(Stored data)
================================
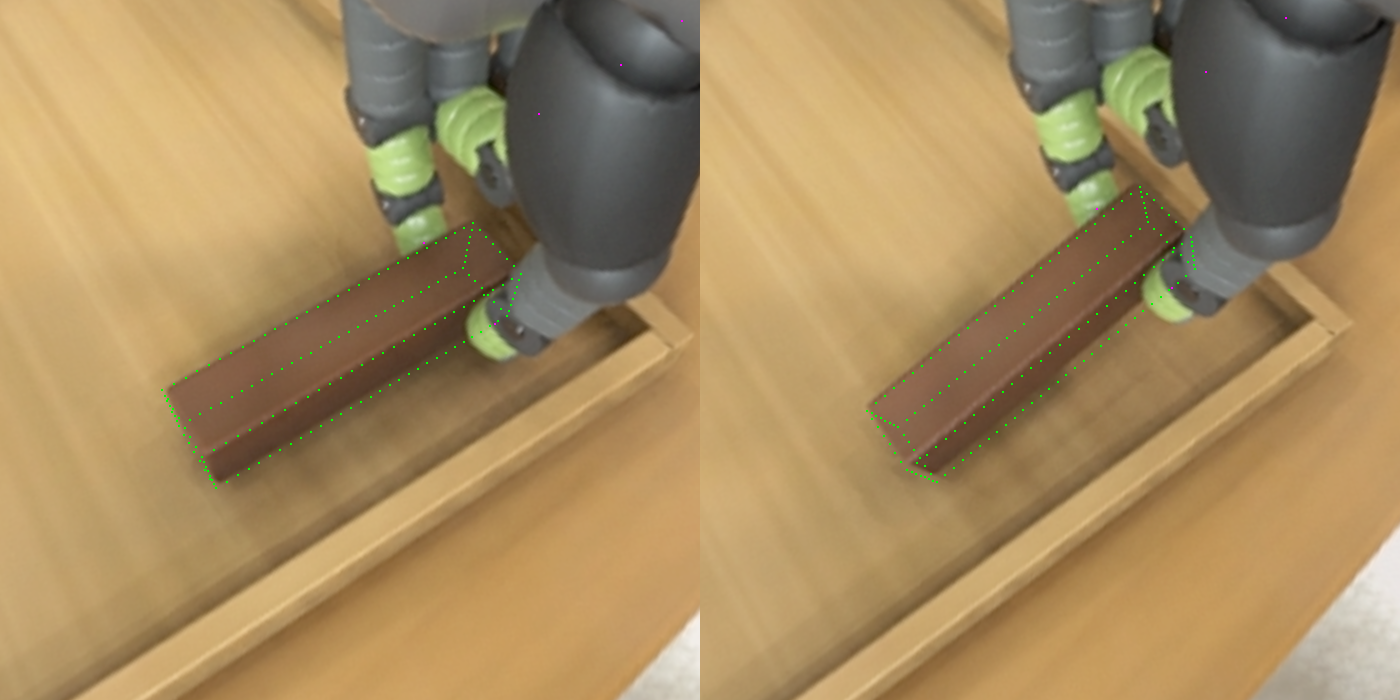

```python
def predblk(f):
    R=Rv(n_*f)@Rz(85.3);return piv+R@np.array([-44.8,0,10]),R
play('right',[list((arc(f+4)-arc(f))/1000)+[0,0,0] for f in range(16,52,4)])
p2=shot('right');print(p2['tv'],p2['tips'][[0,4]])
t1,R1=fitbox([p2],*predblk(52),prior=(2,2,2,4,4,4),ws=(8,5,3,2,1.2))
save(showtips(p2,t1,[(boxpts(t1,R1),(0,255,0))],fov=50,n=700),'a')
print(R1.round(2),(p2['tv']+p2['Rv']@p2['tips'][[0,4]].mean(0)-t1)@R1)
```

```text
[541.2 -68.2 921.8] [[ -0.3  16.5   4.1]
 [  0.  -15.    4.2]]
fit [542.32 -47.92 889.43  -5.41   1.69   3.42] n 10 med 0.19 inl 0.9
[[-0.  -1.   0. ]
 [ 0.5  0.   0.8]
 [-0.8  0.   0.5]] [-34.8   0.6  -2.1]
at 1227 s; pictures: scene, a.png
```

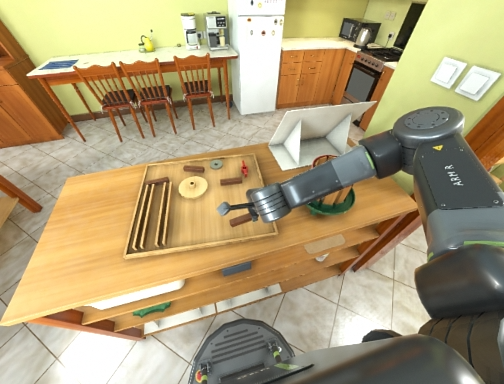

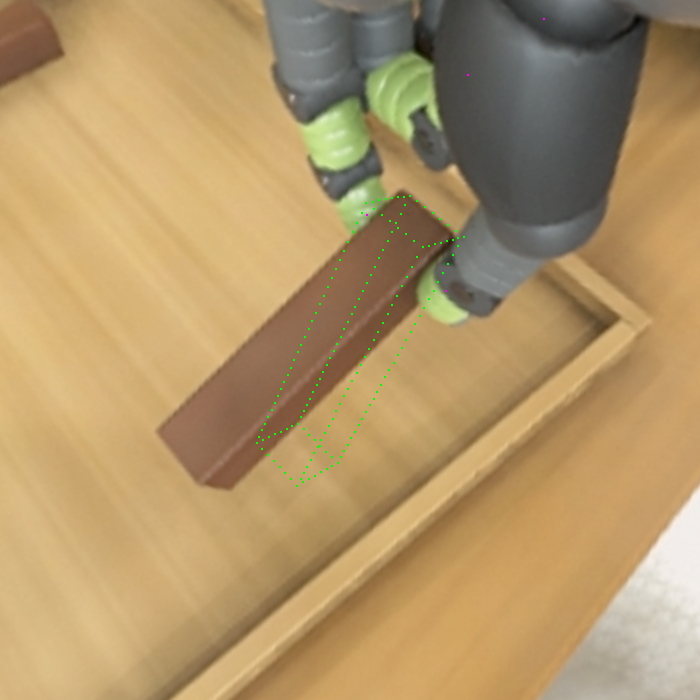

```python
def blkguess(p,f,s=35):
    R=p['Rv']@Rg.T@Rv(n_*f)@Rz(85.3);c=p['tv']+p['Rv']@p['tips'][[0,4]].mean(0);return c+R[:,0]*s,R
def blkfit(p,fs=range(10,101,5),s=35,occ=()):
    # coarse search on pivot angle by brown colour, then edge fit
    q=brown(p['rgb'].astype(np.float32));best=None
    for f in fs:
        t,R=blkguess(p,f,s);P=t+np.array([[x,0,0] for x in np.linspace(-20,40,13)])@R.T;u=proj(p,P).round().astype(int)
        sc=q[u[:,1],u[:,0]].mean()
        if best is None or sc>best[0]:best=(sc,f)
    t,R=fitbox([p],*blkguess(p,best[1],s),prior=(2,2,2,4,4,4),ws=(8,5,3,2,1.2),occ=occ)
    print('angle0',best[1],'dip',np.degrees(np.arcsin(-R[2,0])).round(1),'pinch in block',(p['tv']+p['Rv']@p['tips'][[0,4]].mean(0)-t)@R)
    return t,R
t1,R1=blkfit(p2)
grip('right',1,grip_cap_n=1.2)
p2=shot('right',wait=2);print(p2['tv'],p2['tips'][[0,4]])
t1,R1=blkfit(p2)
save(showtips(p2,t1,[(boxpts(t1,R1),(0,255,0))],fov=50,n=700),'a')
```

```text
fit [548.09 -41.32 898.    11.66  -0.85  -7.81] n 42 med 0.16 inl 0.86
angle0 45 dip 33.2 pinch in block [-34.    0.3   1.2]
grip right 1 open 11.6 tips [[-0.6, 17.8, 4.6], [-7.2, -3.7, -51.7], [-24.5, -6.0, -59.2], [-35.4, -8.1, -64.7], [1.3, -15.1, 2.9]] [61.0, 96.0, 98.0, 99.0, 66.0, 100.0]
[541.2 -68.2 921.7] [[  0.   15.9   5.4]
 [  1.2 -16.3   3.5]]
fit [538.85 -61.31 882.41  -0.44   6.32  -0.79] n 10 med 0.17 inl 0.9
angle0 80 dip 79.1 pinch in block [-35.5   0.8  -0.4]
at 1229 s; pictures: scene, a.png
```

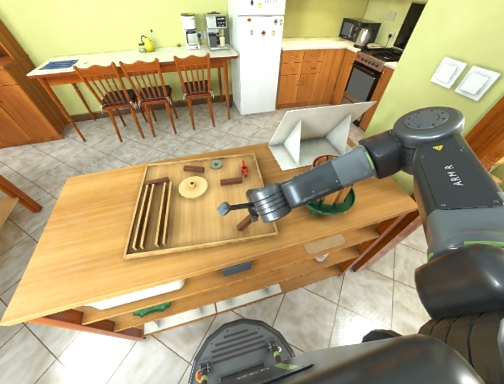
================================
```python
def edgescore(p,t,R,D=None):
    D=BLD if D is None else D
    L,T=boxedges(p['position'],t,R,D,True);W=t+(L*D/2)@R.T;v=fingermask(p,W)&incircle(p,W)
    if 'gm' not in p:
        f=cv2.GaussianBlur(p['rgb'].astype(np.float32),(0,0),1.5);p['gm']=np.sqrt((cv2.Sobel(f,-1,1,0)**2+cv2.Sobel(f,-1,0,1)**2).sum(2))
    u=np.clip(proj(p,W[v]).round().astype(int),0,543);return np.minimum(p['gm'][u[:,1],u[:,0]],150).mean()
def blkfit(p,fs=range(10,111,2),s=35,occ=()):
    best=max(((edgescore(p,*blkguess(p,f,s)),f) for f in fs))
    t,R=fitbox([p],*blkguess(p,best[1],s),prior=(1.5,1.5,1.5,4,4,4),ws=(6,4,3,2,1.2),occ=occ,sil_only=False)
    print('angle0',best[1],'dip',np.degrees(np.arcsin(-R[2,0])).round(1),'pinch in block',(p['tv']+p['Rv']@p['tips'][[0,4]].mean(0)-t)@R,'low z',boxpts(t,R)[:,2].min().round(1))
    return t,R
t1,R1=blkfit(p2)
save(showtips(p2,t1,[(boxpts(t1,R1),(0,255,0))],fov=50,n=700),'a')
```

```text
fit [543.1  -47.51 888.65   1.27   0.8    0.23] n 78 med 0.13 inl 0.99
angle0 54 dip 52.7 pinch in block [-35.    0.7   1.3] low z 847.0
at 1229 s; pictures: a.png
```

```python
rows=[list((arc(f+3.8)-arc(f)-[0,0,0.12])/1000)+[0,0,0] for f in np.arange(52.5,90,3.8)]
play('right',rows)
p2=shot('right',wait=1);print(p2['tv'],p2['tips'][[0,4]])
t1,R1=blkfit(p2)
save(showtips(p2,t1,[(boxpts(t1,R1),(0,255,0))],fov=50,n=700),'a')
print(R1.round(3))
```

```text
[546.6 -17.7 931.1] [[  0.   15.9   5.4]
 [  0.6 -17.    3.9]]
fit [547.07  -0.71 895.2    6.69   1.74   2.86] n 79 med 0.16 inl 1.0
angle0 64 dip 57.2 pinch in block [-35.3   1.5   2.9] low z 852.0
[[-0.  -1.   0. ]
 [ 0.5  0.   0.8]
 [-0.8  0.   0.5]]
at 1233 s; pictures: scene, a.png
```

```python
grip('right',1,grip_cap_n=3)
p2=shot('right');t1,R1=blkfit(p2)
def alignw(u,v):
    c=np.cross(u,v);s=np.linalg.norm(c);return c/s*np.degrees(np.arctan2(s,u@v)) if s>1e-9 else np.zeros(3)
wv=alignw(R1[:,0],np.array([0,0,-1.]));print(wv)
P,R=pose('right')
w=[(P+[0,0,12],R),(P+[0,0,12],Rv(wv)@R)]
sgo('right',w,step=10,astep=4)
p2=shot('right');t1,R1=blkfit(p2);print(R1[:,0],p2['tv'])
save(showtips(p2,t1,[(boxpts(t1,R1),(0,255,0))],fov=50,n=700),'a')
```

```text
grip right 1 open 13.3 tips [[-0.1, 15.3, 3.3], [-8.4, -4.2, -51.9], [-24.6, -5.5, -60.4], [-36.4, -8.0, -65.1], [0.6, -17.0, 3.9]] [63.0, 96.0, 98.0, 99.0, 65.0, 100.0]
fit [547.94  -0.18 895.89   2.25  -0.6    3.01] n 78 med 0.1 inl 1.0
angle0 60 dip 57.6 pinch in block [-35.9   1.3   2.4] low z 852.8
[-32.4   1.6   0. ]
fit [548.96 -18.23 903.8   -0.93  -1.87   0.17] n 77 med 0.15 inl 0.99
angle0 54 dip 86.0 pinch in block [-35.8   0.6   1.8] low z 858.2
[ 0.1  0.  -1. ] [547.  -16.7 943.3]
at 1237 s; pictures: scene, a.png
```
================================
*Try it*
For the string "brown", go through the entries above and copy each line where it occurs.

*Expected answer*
    # coarse search on pivot angle by brown colour, then edge fit
    q=brown(p['rgb'].astype(np.float32));best=None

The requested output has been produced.